Either way, while Western Union still has some technical work to do to get over a critical hump, yesterday’s surge prompted by rumors that it was interested in selling its business payments unit may have fanned the flames of a bounce that was already underway.
• Zooming into the daily chart of WU, it’s not difficult to see there’s something about the $19.35 area. That was not only Wednesday’s high, but the peak from earlier this month as well. Still, even making the attempt is telling.
• The upside target isn’t crystal clear, but prior peaks ranging from $20.50 to $21.50 are the most plausible peaks, given the history in view.
Boston Scientific (BSX)
The 55% gain Boston Scientific shares have dished out since the end of last year is undeniably impressive. And, though it has often seemed like it was past time for it to stop, it kept going.

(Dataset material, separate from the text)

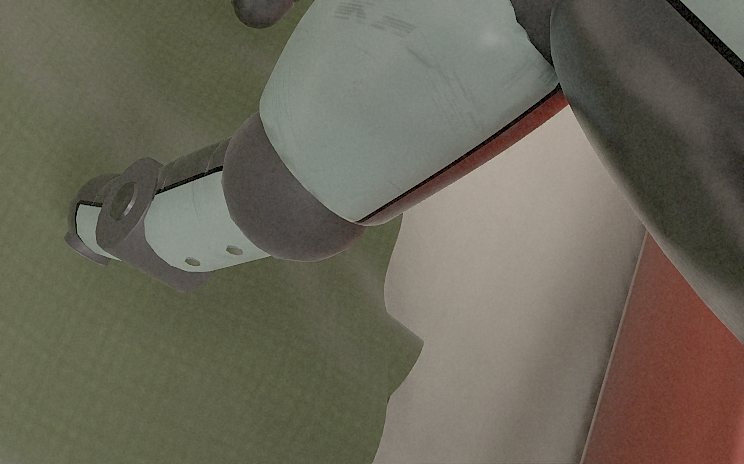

Between its overbought condition, the shape and placement of Wednesday’s bar and the broad market environment though, BSX may well be ready to suffer a sizeable wave of profit-taking.

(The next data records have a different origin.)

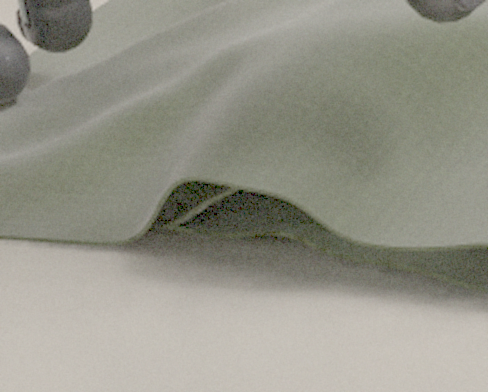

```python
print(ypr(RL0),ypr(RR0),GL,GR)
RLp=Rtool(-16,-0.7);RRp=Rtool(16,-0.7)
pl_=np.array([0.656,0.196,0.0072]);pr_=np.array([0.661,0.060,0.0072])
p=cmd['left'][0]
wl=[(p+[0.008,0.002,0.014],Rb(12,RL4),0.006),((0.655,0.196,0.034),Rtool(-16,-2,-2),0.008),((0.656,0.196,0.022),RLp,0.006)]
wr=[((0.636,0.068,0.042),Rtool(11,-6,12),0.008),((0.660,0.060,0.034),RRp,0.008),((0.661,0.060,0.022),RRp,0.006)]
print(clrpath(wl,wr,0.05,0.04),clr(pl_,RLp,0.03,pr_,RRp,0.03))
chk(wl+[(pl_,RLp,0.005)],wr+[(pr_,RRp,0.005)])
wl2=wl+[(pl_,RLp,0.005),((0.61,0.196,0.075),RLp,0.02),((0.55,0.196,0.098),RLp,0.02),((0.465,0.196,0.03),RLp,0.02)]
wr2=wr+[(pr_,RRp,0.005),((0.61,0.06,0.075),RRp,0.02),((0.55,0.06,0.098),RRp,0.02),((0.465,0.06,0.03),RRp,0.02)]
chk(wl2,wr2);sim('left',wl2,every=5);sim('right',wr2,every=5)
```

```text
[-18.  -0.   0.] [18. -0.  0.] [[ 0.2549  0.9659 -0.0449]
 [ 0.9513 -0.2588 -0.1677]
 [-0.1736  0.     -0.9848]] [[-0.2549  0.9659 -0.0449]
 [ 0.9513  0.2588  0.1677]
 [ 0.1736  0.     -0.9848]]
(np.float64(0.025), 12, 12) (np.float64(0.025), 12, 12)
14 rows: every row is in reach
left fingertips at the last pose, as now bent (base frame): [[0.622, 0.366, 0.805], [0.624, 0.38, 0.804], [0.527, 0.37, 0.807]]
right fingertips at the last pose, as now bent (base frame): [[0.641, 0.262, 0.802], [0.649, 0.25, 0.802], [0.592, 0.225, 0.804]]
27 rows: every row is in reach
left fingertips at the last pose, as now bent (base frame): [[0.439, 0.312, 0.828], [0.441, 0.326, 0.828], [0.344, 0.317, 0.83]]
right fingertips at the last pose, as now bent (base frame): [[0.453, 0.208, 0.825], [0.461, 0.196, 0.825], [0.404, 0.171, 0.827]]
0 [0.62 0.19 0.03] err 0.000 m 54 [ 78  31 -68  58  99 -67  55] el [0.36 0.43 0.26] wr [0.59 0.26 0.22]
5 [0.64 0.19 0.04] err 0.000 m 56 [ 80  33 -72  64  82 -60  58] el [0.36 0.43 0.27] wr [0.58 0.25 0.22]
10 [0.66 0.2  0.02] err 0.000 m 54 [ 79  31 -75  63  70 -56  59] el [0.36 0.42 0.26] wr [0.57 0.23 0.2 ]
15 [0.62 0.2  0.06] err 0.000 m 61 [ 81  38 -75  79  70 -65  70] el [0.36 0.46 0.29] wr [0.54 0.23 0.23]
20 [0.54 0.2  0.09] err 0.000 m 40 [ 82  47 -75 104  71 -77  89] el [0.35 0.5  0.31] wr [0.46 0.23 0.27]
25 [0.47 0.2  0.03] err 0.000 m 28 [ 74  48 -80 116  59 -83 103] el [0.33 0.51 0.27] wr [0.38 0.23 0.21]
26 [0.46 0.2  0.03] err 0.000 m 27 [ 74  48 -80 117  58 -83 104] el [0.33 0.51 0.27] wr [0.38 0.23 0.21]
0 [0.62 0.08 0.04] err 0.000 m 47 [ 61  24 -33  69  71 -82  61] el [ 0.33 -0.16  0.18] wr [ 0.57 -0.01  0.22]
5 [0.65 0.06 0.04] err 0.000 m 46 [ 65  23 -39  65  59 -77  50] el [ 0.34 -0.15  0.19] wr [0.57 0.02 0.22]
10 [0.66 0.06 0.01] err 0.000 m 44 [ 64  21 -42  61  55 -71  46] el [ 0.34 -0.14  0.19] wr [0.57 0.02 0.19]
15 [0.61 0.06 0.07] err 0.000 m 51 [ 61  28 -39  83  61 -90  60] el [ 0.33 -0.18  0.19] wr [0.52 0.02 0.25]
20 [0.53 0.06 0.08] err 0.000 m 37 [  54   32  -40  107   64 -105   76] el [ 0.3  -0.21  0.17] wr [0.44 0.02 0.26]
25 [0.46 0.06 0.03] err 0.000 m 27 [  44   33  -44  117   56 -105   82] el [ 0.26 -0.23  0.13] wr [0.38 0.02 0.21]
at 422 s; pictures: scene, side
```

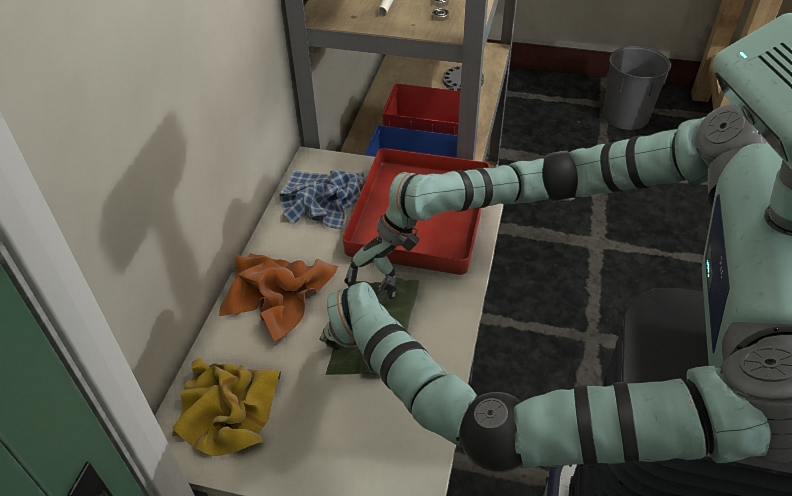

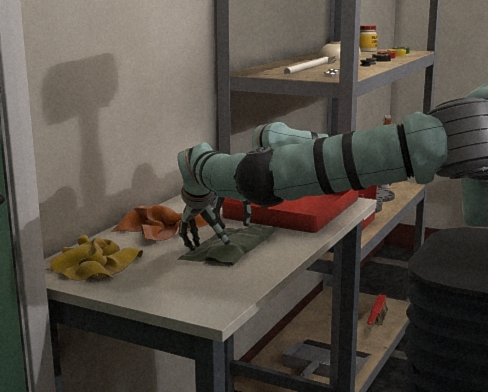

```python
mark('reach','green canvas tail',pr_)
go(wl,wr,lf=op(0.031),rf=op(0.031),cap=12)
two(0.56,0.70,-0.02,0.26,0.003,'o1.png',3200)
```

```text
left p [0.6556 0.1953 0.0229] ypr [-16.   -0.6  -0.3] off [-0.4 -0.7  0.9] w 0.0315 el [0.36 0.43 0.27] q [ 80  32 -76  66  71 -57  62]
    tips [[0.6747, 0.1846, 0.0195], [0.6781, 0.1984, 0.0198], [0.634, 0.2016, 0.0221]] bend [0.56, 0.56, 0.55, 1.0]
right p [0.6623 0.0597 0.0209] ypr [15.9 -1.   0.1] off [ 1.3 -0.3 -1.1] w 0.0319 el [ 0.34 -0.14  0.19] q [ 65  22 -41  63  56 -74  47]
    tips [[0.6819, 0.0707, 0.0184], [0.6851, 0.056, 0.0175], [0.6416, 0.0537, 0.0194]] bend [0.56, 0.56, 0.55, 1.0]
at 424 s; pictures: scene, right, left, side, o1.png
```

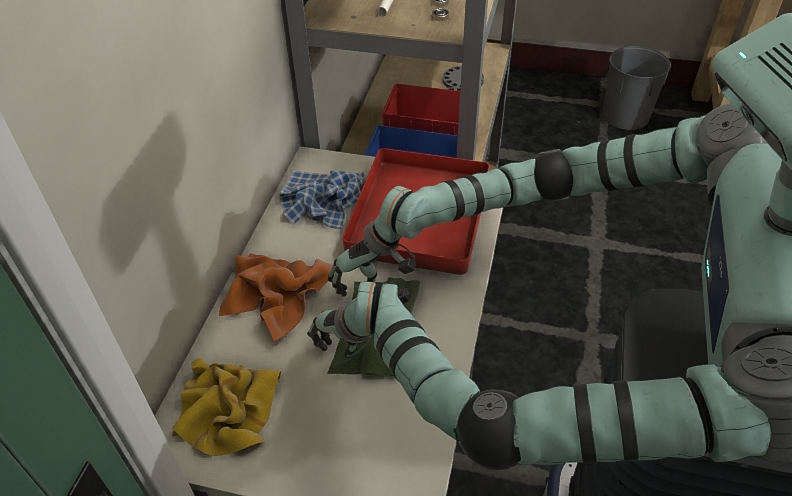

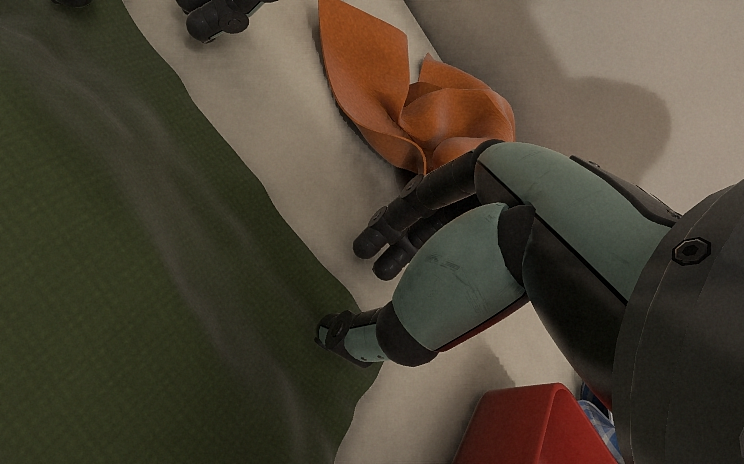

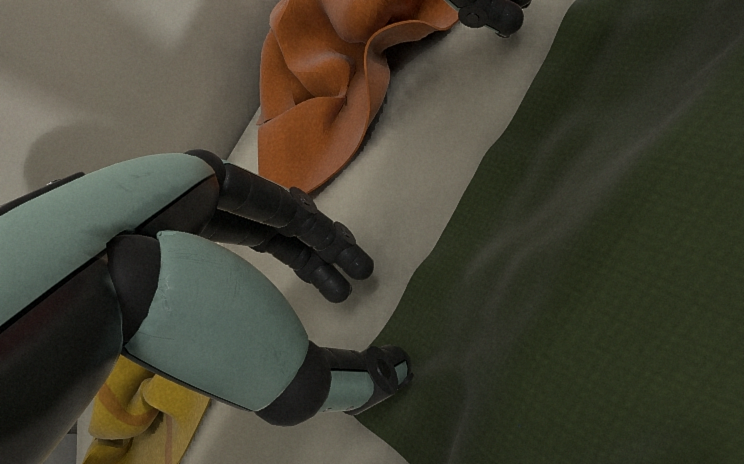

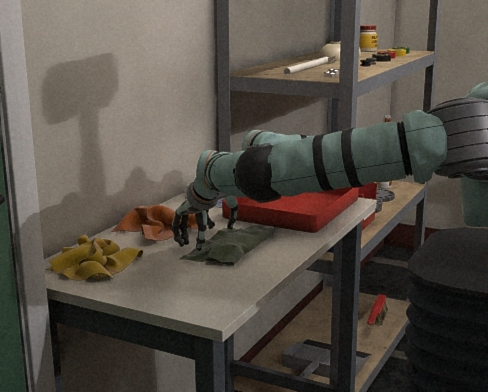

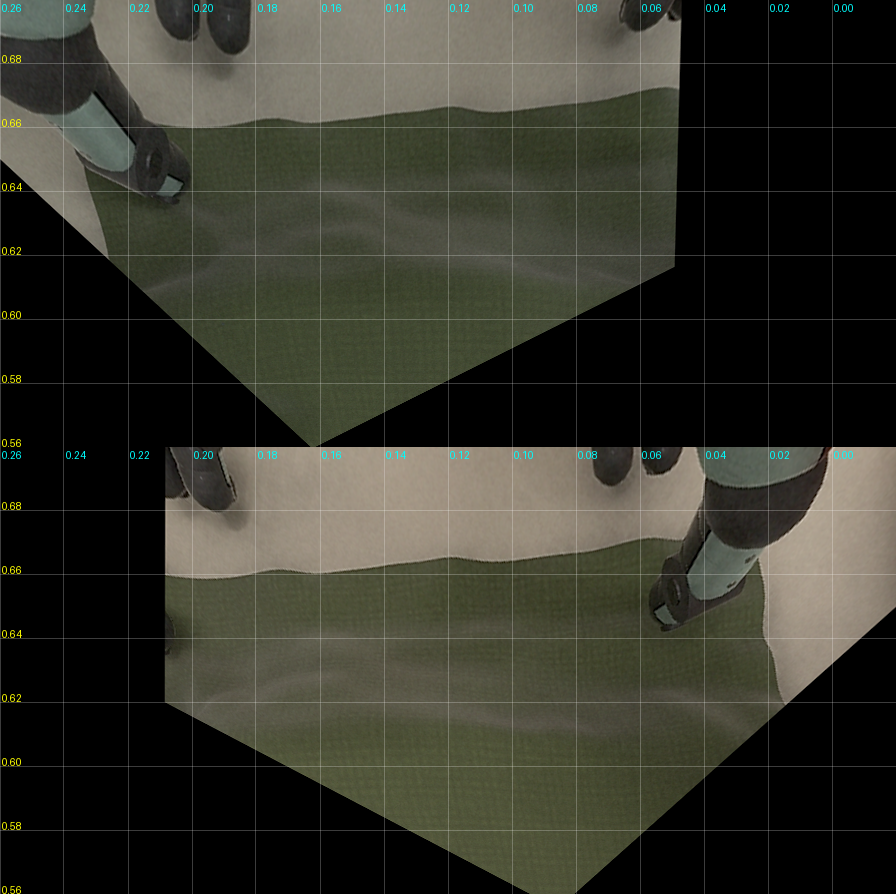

• As of Wednesdays close, Boston Scientific shares are a whopping 27% above their white 200-day moving average line … a divergence that has not been sustained, as is evident with just a quick look at the longer-term weekly chart.
• Also evident on the weekly chart is the lack of volume behind the rally since April. Though it has not been a liability thus far, clearly not many traders are believers in the stock at any price above $30.
Zions Bancorp (ZION)
Finally, most bank stocks have been losing ground of late. The fact that Zions Bancorp is doing the same isn’t particularly remarkable.
On the other hand, ZION is unique in that with Wednesday’s 1.6% drop, it’s now with striking distance of a major support level. And, the deck is stacked against it.
• ZION is also testing that technical floor at a disadvantage. Within the past week, the stock had an opportunity to break above its blue 20-day moving average line as well as its purple 50-day moving average line, but both upended the rebound effort.
• Zooming out to the weekly chart we can see a hint of a head and shoulders pattern, with each of those three peaks marked with a pink arrow. It’s also on the weekly chart we can see that the failure of the white 200-day moving average line to keep the selling effort contained is a big deal.